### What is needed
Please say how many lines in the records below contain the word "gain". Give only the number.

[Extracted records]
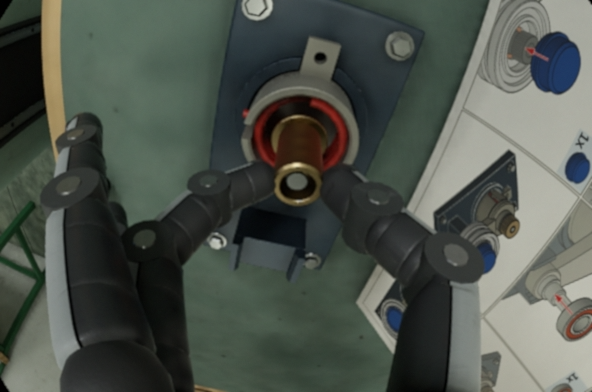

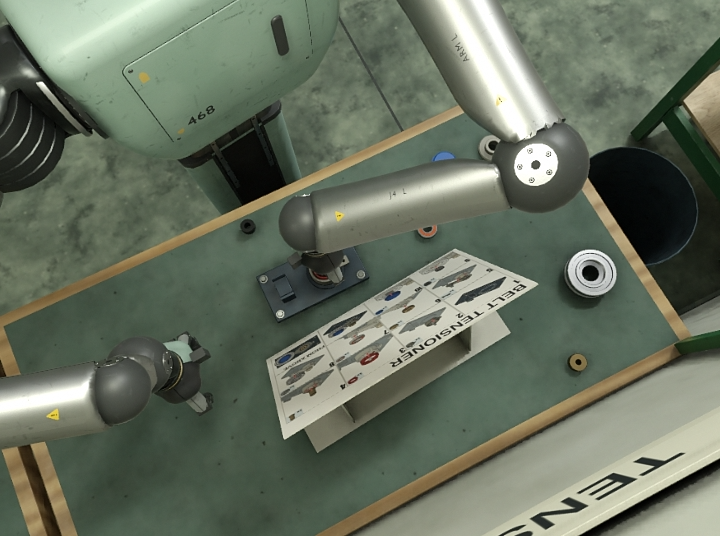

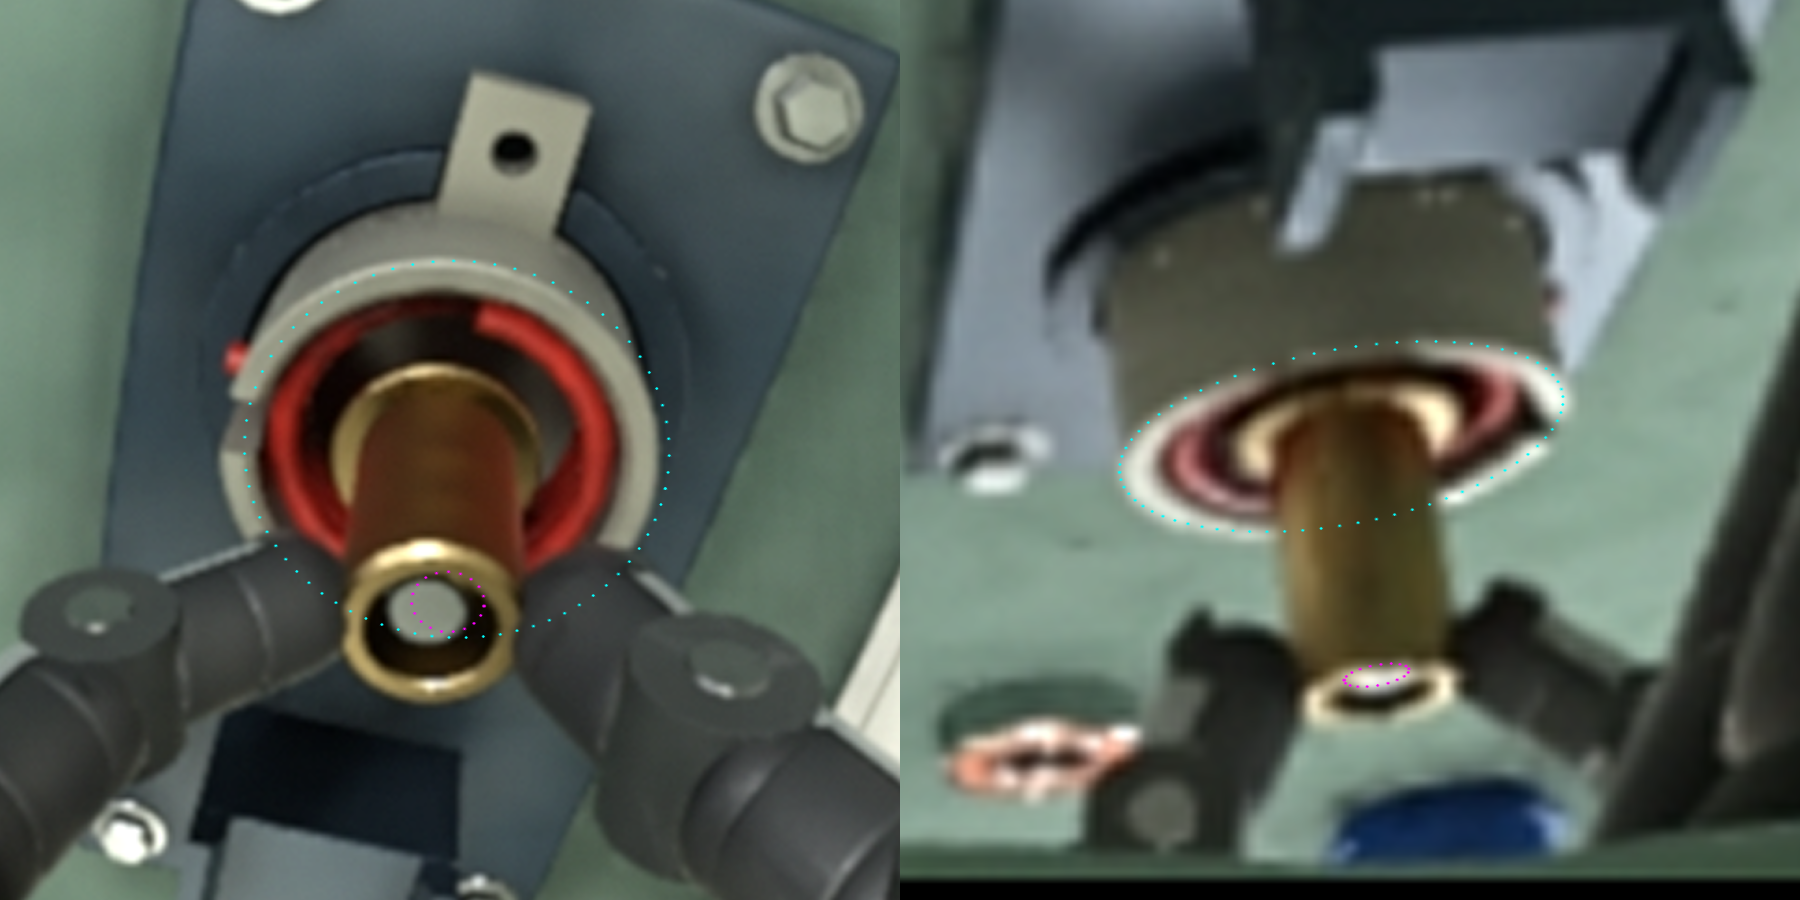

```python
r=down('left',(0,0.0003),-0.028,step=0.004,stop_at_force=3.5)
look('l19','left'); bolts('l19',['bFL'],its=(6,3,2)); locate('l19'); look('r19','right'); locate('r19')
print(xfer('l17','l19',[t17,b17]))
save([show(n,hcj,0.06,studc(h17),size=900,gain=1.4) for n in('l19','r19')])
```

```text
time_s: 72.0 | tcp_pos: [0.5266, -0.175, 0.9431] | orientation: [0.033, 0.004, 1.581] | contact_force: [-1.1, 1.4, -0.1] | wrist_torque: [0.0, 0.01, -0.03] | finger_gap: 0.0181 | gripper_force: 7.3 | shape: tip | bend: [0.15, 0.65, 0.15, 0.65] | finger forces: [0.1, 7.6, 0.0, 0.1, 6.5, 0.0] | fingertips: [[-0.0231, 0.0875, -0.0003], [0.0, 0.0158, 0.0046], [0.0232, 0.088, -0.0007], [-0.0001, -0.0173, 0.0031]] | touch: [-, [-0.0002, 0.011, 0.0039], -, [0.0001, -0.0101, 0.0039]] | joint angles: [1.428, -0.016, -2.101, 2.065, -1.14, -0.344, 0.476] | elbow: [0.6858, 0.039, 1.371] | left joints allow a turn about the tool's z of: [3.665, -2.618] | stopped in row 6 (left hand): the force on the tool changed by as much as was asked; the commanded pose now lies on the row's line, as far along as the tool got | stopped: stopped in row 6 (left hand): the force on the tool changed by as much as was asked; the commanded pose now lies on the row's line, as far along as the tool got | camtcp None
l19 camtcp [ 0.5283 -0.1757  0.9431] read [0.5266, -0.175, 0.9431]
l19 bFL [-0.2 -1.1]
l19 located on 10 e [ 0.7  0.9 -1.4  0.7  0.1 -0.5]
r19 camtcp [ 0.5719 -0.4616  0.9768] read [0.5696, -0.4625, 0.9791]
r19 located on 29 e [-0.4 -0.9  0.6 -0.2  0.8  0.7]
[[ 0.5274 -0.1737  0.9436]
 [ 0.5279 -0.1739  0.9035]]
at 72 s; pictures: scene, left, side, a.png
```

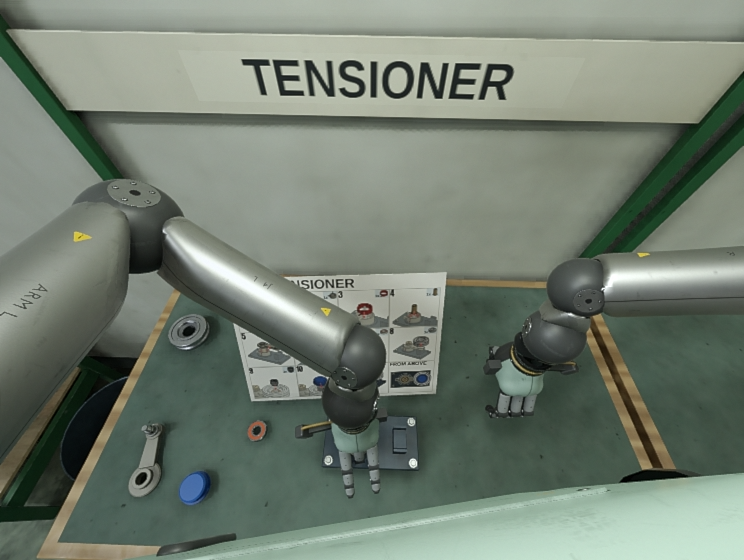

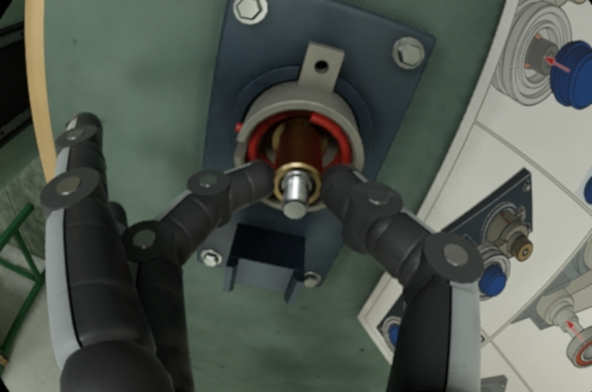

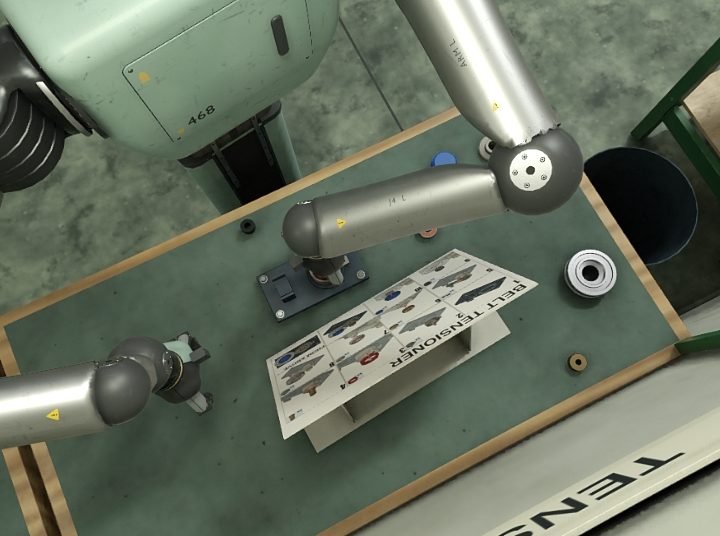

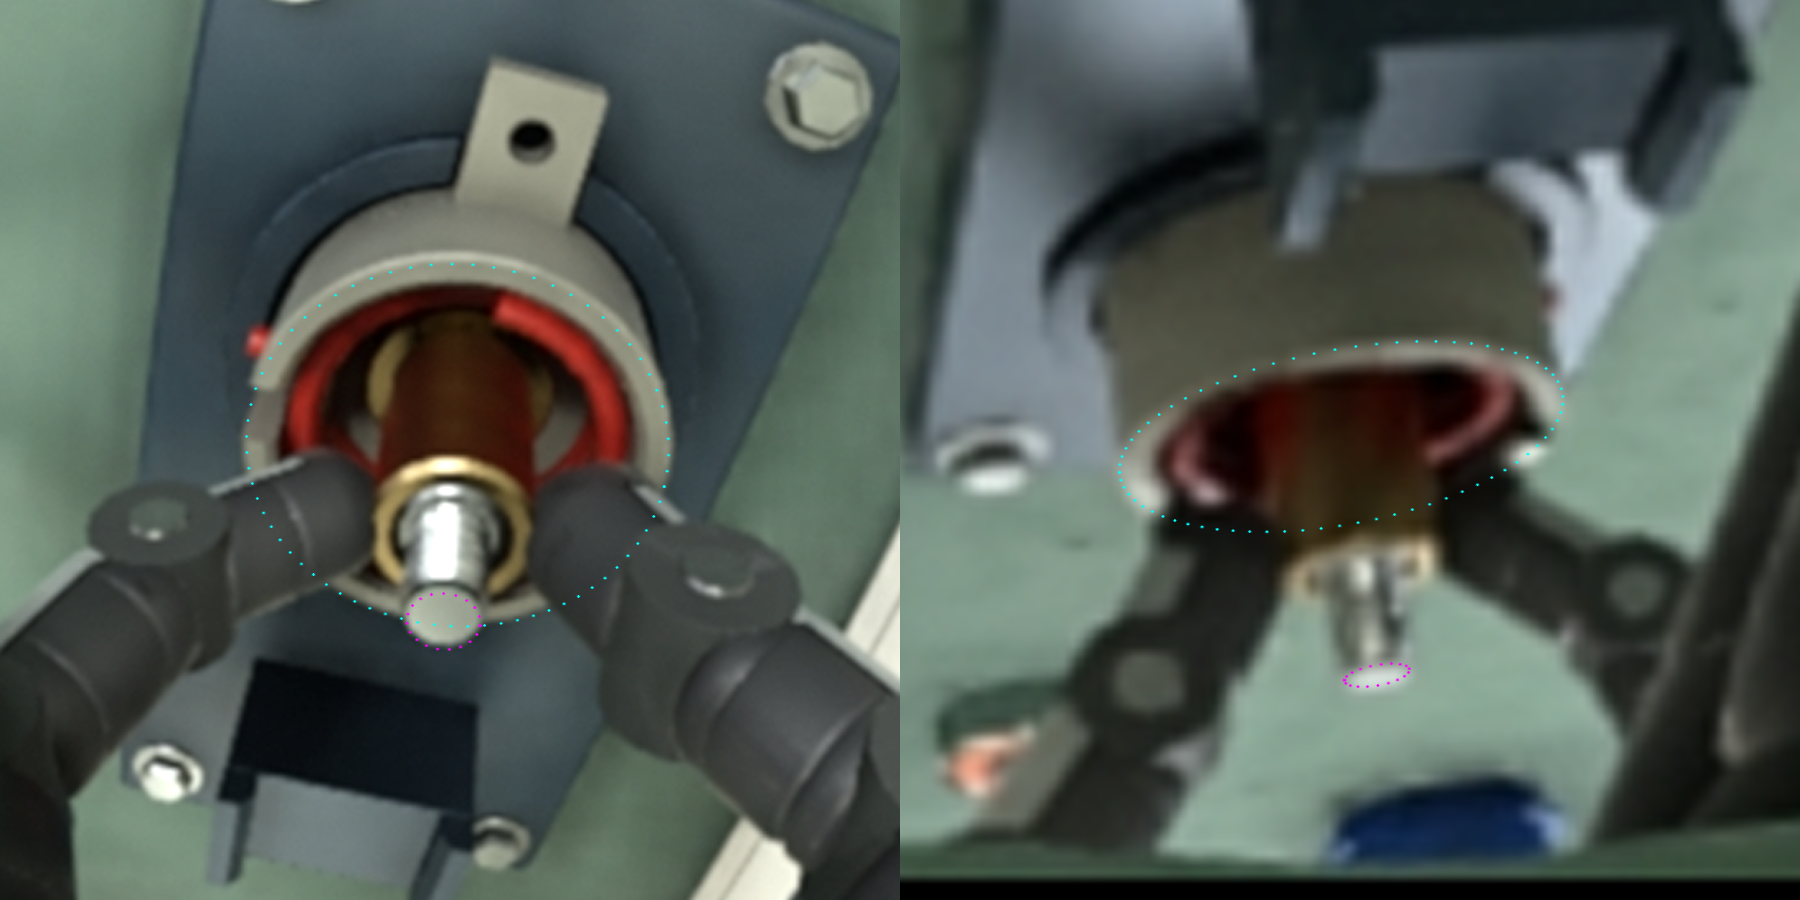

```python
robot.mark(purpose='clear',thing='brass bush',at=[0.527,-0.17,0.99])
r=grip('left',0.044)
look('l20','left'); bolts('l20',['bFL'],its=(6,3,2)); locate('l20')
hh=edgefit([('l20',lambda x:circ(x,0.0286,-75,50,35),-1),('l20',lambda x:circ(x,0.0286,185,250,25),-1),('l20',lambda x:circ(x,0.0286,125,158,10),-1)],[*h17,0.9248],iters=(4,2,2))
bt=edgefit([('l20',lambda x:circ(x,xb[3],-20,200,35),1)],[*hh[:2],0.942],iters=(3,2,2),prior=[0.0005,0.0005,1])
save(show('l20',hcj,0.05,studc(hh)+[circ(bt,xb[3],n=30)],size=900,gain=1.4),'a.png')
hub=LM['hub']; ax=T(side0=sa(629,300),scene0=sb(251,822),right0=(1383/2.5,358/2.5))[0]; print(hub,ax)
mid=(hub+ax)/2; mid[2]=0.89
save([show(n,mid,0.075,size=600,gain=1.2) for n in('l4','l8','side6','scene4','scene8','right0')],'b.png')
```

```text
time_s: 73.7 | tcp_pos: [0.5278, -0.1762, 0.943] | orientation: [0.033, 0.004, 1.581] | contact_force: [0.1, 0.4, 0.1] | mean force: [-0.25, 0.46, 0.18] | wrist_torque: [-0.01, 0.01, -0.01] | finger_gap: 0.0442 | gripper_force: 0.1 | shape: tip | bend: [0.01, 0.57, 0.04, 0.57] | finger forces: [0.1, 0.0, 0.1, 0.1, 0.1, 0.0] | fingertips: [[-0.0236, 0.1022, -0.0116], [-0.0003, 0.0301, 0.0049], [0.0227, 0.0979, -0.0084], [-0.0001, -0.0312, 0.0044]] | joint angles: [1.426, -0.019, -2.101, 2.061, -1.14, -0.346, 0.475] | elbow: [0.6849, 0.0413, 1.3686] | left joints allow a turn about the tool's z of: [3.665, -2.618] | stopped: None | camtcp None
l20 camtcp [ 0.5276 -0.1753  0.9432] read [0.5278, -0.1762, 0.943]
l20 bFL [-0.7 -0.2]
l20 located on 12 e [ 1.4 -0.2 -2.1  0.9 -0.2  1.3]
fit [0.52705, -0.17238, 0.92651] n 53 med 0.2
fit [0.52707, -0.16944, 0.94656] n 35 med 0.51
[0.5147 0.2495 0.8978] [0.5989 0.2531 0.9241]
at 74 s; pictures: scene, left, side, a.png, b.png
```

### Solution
3